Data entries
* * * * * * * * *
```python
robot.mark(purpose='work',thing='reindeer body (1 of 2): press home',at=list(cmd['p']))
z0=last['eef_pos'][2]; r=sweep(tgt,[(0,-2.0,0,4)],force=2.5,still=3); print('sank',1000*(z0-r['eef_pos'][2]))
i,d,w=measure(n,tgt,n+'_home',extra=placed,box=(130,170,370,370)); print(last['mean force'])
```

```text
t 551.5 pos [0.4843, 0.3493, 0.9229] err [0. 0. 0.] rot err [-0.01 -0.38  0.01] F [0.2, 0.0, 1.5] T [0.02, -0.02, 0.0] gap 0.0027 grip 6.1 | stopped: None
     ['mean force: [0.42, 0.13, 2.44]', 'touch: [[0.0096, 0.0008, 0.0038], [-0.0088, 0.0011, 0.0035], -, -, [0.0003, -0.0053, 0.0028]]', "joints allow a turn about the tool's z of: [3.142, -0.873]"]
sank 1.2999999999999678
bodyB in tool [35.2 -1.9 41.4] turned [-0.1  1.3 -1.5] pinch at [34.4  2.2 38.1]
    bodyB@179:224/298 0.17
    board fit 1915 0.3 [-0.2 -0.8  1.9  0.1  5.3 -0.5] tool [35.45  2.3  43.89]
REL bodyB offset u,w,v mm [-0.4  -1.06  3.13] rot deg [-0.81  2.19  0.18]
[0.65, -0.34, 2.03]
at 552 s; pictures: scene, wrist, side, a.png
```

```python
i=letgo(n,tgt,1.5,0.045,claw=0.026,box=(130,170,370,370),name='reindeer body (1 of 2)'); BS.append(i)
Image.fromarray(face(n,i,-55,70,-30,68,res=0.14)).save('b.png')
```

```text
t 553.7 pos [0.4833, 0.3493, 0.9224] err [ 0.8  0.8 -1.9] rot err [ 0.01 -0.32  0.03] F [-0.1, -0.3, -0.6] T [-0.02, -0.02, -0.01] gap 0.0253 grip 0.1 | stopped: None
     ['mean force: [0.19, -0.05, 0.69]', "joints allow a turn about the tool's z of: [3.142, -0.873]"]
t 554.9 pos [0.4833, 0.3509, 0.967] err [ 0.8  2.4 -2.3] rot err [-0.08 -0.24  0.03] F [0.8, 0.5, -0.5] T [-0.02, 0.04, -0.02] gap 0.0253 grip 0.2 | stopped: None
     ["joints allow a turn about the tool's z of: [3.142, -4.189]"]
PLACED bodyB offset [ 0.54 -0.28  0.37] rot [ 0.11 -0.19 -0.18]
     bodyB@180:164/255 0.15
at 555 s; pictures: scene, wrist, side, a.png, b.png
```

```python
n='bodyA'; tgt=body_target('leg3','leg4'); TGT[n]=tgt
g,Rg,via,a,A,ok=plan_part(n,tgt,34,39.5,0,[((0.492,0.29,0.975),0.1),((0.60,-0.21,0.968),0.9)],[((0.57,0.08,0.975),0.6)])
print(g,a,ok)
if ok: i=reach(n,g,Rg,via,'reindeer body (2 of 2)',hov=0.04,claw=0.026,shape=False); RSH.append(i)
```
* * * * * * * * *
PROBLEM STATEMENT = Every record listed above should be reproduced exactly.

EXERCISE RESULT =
```python
robot.mark(purpose='work',thing='reindeer body (1 of 2): press home',at=list(cmd['p']))
z0=last['eef_pos'][2]; r=sweep(tgt,[(0,-2.0,0,4)],force=2.5,still=3); print('sank',1000*(z0-r['eef_pos'][2]))
i,d,w=measure(n,tgt,n+'_home',extra=placed,box=(130,170,370,370)); print(last['mean force'])
```

```text
t 551.5 pos [0.4843, 0.3493, 0.9229] err [0. 0. 0.] rot err [-0.01 -0.38  0.01] F [0.2, 0.0, 1.5] T [0.02, -0.02, 0.0] gap 0.0027 grip 6.1 | stopped: None
     ['mean force: [0.42, 0.13, 2.44]', 'touch: [[0.0096, 0.0008, 0.0038], [-0.0088, 0.0011, 0.0035], -, -, [0.0003, -0.0053, 0.0028]]', "joints allow a turn about the tool's z of: [3.142, -0.873]"]
sank 1.2999999999999678
bodyB in tool [35.2 -1.9 41.4] turned [-0.1  1.3 -1.5] pinch at [34.4  2.2 38.1]
    bodyB@179:224/298 0.17
    board fit 1915 0.3 [-0.2 -0.8  1.9  0.1  5.3 -0.5] tool [35.45  2.3  43.89]
REL bodyB offset u,w,v mm [-0.4  -1.06  3.13] rot deg [-0.81  2.19  0.18]
[0.65, -0.34, 2.03]
at 552 s; pictures: scene, wrist, side, a.png
```

```python
i=letgo(n,tgt,1.5,0.045,claw=0.026,box=(130,170,370,370),name='reindeer body (1 of 2)'); BS.append(i)
Image.fromarray(face(n,i,-55,70,-30,68,res=0.14)).save('b.png')
```

```text
t 553.7 pos [0.4833, 0.3493, 0.9224] err [ 0.8  0.8 -1.9] rot err [ 0.01 -0.32  0.03] F [-0.1, -0.3, -0.6] T [-0.02, -0.02, -0.01] gap 0.0253 grip 0.1 | stopped: None
     ['mean force: [0.19, -0.05, 0.69]', "joints allow a turn about the tool's z of: [3.142, -0.873]"]
t 554.9 pos [0.4833, 0.3509, 0.967] err [ 0.8  2.4 -2.3] rot err [-0.08 -0.24  0.03] F [0.8, 0.5, -0.5] T [-0.02, 0.04, -0.02] gap 0.0253 grip 0.2 | stopped: None
     ["joints allow a turn about the tool's z of: [3.142, -4.189]"]
PLACED bodyB offset [ 0.54 -0.28  0.37] rot [ 0.11 -0.19 -0.18]
     bodyB@180:164/255 0.15
at 555 s; pictures: scene, wrist, side, a.png, b.png
```

```python
n='bodyA'; tgt=body_target('leg3','leg4'); TGT[n]=tgt
g,Rg,via,a,A,ok=plan_part(n,tgt,34,39.5,0,[((0.492,0.29,0.975),0.1),((0.60,-0.21,0.968),0.9)],[((0.57,0.08,0.975),0.6)])
print(g,a,ok)
if ok: i=reach(n,g,Rg,via,'reindeer body (2 of 2)',hov=0.04,claw=0.026,shape=False); RSH.append(i)
```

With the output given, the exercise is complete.